AUTHOR=Yoo Jae Yong , Ko Ki Seong , Vu Bich Ngoc , Lee Young Eun , Yoon Seok Han , Pham Thao Thi , Kim Ji-Yeon , Lim Jae-Min , Kang Yang Jae , Hong Jong Chan , Lee Kyun Oh
TITLE=N-acetylglucosaminyltransferase II Is Involved in Plant Growth and Development Under Stress Conditions
JOURNAL=Frontiers in Plant Science
VOLUME=12
YEAR=2021
URL=https://www.frontiersin.org/journals/plant-science/articles/10.3389/fpls.2021.761064
DOI=10.3389/fpls.2021.761064
ISSN=1664-462X
ABSTRACT=
Alpha-1,6-mannosyl-glycoprotein 2-β-N-acetylglucosaminyltransferase [EC 2.4.1.143, N-acetylglucosaminyltransferase II (GnTII)] catalyzes the transfer of N-acetylglucosamine (GlcNAc) residue from the nucleotide sugar donor UDP-GlcNAc to the α1,6-mannose residue of the di-antennary N-glycan acceptor GlcNAc(Xyl)Man3(Fuc)GlcNAc2 in the Golgi apparatus.

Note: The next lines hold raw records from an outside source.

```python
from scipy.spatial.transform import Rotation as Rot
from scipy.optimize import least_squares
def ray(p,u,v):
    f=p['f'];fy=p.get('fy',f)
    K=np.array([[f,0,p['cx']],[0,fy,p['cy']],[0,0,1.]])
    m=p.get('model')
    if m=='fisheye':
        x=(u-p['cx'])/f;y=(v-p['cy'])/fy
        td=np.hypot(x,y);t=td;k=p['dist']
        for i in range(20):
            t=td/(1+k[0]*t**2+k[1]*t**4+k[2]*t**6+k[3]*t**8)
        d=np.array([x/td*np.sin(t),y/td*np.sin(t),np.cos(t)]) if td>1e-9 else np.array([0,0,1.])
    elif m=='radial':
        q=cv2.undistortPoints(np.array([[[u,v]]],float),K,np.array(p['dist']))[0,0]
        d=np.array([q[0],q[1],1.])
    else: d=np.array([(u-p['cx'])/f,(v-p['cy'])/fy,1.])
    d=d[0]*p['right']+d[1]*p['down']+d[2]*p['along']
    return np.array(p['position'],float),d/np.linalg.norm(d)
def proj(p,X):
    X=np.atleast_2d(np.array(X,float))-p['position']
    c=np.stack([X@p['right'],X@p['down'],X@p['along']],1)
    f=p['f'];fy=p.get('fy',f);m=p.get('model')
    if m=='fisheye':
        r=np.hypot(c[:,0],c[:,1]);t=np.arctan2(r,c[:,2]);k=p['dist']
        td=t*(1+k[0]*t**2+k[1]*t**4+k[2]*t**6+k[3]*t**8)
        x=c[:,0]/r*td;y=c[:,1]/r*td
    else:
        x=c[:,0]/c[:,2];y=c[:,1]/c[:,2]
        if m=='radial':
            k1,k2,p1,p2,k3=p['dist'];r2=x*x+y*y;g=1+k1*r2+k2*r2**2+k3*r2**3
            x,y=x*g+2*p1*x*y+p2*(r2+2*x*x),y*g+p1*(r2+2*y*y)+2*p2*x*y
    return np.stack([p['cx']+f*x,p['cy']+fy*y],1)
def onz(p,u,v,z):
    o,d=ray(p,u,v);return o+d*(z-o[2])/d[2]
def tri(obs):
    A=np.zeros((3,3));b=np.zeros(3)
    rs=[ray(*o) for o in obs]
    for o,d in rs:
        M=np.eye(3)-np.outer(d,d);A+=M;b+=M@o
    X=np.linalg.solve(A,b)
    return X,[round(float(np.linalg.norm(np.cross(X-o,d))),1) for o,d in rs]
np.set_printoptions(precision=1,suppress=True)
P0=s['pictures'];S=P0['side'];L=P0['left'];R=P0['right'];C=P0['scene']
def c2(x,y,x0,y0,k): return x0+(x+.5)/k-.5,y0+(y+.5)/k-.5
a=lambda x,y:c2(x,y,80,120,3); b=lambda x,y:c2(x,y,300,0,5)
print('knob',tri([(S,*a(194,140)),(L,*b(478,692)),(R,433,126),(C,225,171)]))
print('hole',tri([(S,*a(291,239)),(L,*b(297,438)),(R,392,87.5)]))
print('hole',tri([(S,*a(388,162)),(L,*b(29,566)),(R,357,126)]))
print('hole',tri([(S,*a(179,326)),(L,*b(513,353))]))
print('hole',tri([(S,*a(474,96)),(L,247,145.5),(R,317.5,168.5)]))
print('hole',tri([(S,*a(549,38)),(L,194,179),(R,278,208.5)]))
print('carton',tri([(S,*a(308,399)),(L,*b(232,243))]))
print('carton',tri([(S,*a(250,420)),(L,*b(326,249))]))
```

Although the formation of the GlcNAc2(Xyl)Man3(Fuc)GlcNAc2 N-glycan is known to be associated with GnTII activity in Arabidopsis thaliana, its physiological significance is still not fully understood in plants. To address the physiological importance of the GlcNAc2(Xyl)Man3(Fuc)GlcNAc2 N-glycan, we examined the phenotypic effects of loss-of-function mutations in GnTII in the presence and absence of stress, and responsiveness to phytohormones. Prolonged stress induced by tunicamycin (TM) or sodium chloride (NaCl) treatment increased GnTII expression in wild-type Arabidopsis (ecotype Col-0) but caused severe developmental damage in GnTII loss-of-function mutants (gnt2-1 and gnt2-2). The absence of the 6-arm GlcNAc residue in the N-glycans in gnt2-1 facilitated the TM-induced unfolded protein response, accelerated dark-induced leaf senescence, and reduced cytokinin signaling, as well as susceptibility to cytokinin-induced root growth inhibition. Furthermore, gnt2-1 and gnt2-2 seedlings exhibited enhanced N-1-naphthylphthalamic acid-induced inhibition of tropic growth and development. Thus, GnTII’s promotion of the 6-arm GlcNAc addition to N-glycans is important for plant growth and development under stress conditions, possibly via affecting glycoprotein folding and/or distribution.